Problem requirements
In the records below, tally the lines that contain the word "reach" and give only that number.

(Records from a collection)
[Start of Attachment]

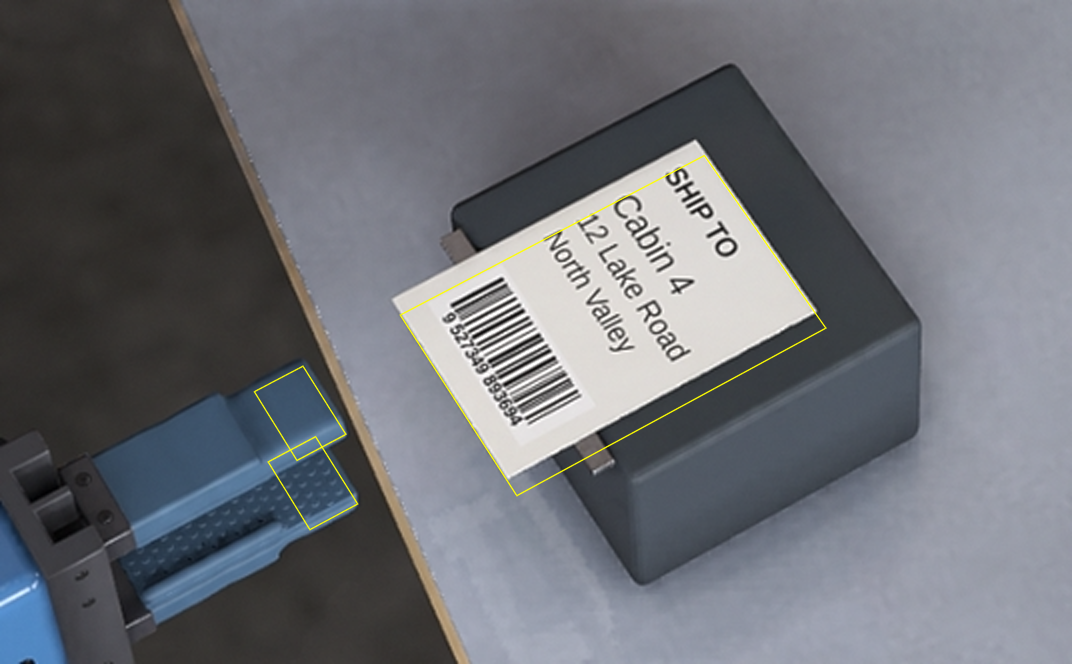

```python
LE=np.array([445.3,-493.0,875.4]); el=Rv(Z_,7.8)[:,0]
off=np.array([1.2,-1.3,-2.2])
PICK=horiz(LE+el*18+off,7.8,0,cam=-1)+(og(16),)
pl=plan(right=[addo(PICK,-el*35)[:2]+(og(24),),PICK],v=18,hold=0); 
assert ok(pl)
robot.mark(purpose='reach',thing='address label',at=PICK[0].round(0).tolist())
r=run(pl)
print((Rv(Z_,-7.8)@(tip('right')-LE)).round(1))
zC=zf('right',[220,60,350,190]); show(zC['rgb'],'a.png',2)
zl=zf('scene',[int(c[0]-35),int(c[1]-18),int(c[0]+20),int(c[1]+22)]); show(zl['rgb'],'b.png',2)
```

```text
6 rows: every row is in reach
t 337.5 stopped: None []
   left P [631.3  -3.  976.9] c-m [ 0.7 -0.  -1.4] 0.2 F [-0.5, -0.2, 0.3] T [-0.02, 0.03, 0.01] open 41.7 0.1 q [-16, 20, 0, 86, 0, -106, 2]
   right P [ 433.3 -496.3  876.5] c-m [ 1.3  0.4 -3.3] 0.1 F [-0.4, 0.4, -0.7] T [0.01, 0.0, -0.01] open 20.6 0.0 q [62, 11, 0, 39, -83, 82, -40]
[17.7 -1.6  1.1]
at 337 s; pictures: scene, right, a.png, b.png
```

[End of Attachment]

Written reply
2